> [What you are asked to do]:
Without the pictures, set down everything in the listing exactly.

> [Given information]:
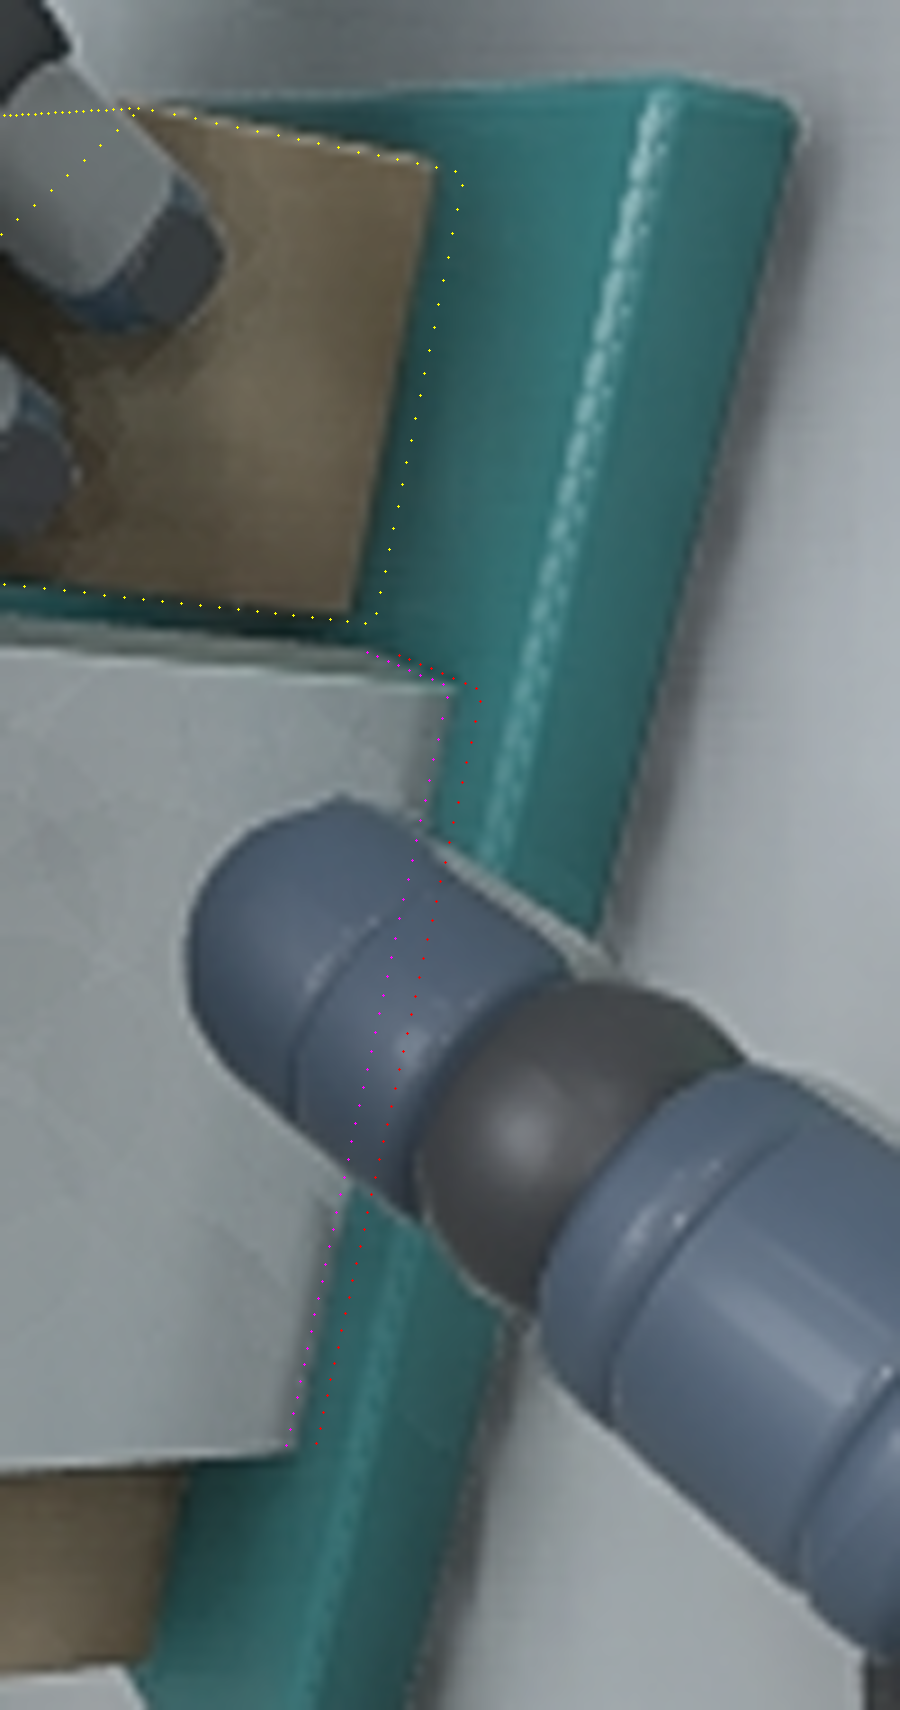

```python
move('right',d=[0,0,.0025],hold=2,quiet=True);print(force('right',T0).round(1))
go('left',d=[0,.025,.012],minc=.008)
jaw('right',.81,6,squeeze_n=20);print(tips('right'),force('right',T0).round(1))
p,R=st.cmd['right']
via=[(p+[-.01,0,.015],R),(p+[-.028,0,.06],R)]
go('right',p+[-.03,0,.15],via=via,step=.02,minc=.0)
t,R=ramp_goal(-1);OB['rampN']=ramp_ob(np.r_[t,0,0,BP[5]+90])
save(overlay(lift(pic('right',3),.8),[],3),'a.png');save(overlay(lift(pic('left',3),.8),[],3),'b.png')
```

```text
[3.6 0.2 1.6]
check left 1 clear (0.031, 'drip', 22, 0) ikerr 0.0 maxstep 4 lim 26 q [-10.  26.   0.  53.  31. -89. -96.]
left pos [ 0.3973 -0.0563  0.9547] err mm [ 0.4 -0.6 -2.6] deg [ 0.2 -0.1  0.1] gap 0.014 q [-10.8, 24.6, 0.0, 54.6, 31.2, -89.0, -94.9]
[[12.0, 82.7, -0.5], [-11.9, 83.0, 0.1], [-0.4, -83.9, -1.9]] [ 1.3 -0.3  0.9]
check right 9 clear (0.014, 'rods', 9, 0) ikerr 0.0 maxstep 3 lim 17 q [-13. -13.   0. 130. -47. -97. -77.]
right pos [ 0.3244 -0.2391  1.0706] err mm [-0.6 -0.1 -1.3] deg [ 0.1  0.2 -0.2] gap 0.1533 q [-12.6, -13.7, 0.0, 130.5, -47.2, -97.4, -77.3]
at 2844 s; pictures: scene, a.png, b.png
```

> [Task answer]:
```python
move('right',d=[0,0,.0025],hold=2,quiet=True);print(force('right',T0).round(1))
go('left',d=[0,.025,.012],minc=.008)
jaw('right',.81,6,squeeze_n=20);print(tips('right'),force('right',T0).round(1))
p,R=st.cmd['right']
via=[(p+[-.01,0,.015],R),(p+[-.028,0,.06],R)]
go('right',p+[-.03,0,.15],via=via,step=.02,minc=.0)
t,R=ramp_goal(-1);OB['rampN']=ramp_ob(np.r_[t,0,0,BP[5]+90])
save(overlay(lift(pic('right',3),.8),[],3),'a.png');save(overlay(lift(pic('left',3),.8),[],3),'b.png')
```

```text
[3.6 0.2 1.6]
check left 1 clear (0.031, 'drip', 22, 0) ikerr 0.0 maxstep 4 lim 26 q [-10.  26.   0.  53.  31. -89. -96.]
left pos [ 0.3973 -0.0563  0.9547] err mm [ 0.4 -0.6 -2.6] deg [ 0.2 -0.1  0.1] gap 0.014 q [-10.8, 24.6, 0.0, 54.6, 31.2, -89.0, -94.9]
[[12.0, 82.7, -0.5], [-11.9, 83.0, 0.1], [-0.4, -83.9, -1.9]] [ 1.3 -0.3  0.9]
check right 9 clear (0.014, 'rods', 9, 0) ikerr 0.0 maxstep 3 lim 17 q [-13. -13.   0. 130. -47. -97. -77.]
right pos [ 0.3244 -0.2391  1.0706] err mm [-0.6 -0.1 -1.3] deg [ 0.1  0.2 -0.2] gap 0.1533 q [-12.6, -13.7, 0.0, 130.5, -47.2, -97.4, -77.3]
at 2844 s; pictures: scene, a.png, b.png
```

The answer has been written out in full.